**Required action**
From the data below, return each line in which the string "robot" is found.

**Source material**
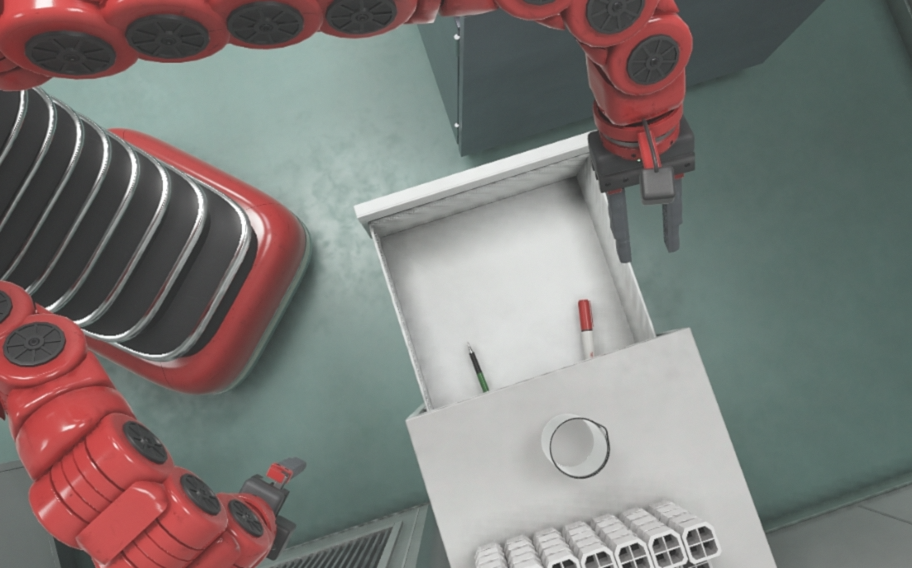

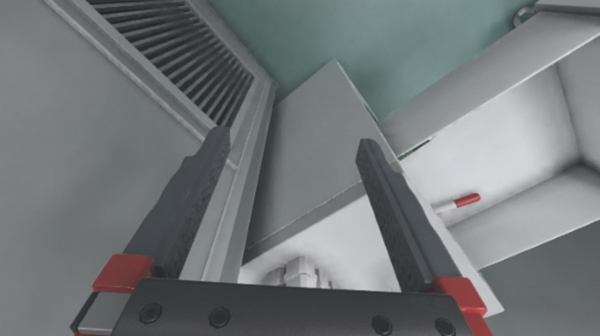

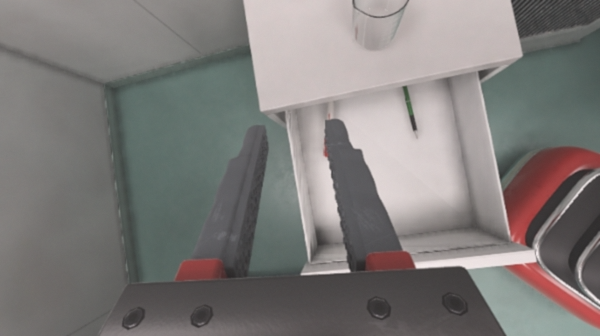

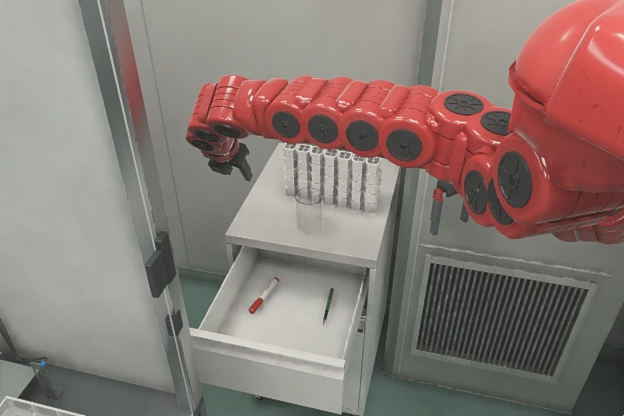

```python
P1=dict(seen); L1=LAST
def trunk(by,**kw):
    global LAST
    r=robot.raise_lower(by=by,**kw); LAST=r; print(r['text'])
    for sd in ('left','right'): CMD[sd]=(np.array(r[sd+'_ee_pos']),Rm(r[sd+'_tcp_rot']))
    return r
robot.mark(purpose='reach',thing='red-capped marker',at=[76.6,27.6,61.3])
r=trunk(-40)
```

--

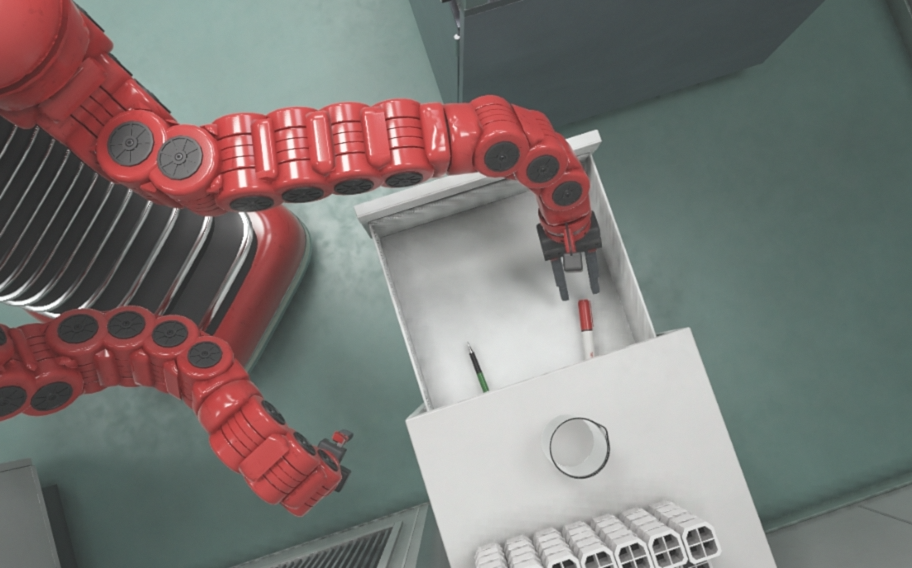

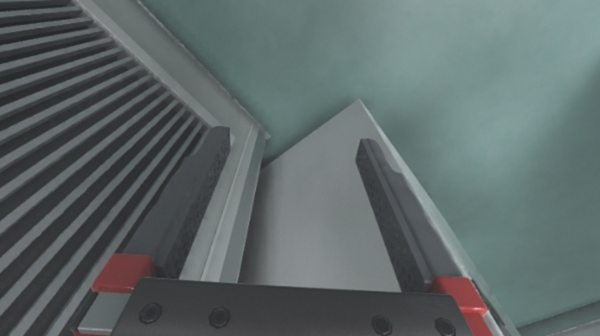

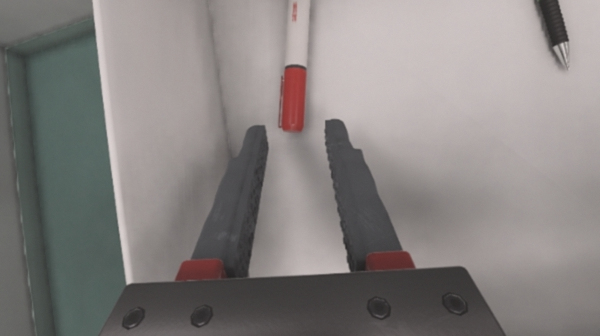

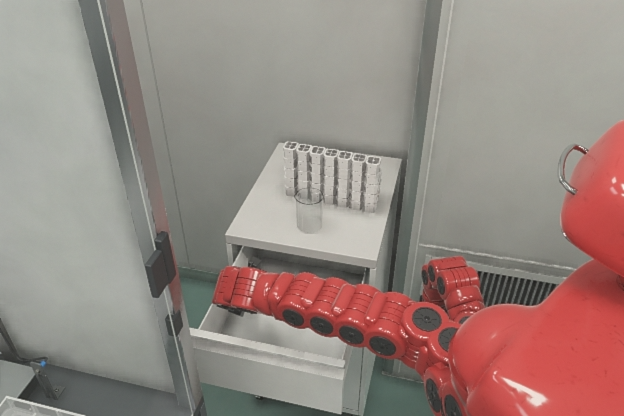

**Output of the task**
    r=robot.raise_lower(by=by,**kw); LAST=r; print(r['text'])
robot.mark(purpose='reach',thing='red-capped marker',at=[76.6,27.6,61.3])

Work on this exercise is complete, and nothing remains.